For statistical analysis, correlation between BIS values (taken as the median value during the last 30 s of each plateau phase) and age of children was evaluated by means of a Spearman test. A Wilcoxon test was used to establish significant changes in parameters at various points during the decrease of propofol plasma concentration. In order to explore the relationship between variations in plasma propofol concentrations and the EEG bispectrum, we used a Multiple Correspondence Analysis (MCA). The structured model of the MCA was derived from previous recordings of children anaesthetised with sevoflurane, and was explained in detail in this study (1). The change in position of children within the structured model of the MCA is determined only by changes in the EEG bispectrum during the decrease of plasma propofol concentration. All results are described as median (range). A P-value <0.05 was considered significant. All statistical analyses were performed with the BI©LOGINSERM 1979/1987 software.

Results

Complete recordings were obtained in all 50 children. The median (range) age and weight were 95 months (40–182) and 25 kg (13–60) respectively. Physiological variables at the various target plasma propofol concentrations are shown in Table 1. The BIS values at different plasma propofol concentrations are represented in Figure 2. We found no statistical difference between BIS values under anaesthesia with propofol 6 mcg·ml⁻¹ 23 (12–40) and propofol 4 mcg·ml⁻¹ 28 (9–67). With propofol 2 mcg·ml⁻¹ BIS was significantly different 52 (24–71). A significant correlation between the age of children and BIS values was found at propofol 2 mcg·ml⁻¹ (r²=0.66; p<0.01) (Figure 3) but not (r²=0.02) and 4 mcg·ml⁻¹ (r²=0.2).
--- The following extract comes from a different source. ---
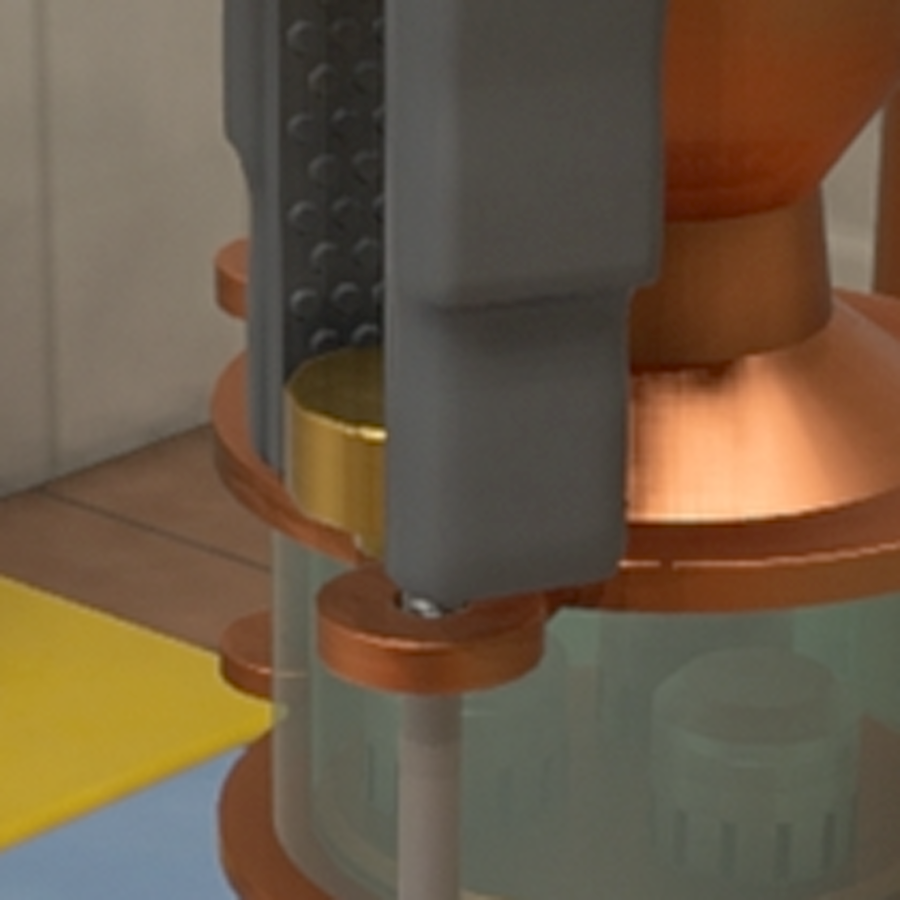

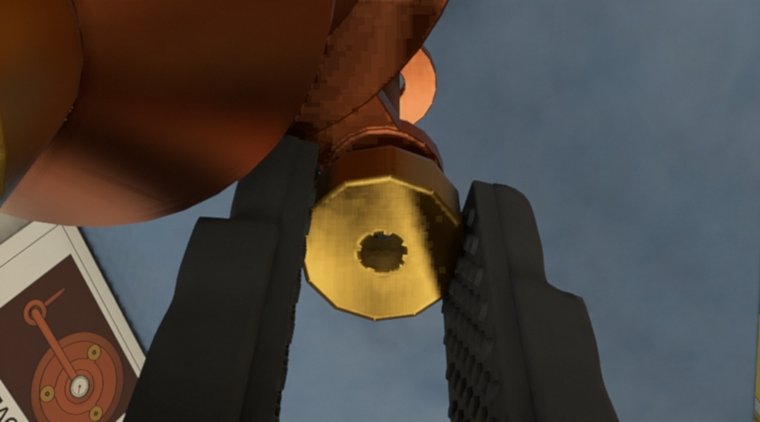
In a sub-group of children in whom there were no episodes of burst suppression, correlation between the age of children and BIS values was poorly improved (r²=0.04 at 6 mcg·ml⁻¹ and r²=0.3 at 4 mcg·ml⁻¹).

Table 1.

Physiological variables at different plasma propofol concentrations

	Awake	6 mcg·ml⁻¹	4 mcg·ml⁻¹	2 mcg·ml⁻¹
SBP mmHg	114 (87–147)	91 (121-76)	90 (73–112)	88 (70–105)
DBP mmHg	60 (42–89)	47 (39–76)	46 (30–70)	43 (25–62)
MAP mmHg	72 (55–94)	57 (50–86)	56 (44–79)	55 (38–77)
HR bpm	82 (45–115)	81 (40–104)	75 (49–99)	72 (59–86)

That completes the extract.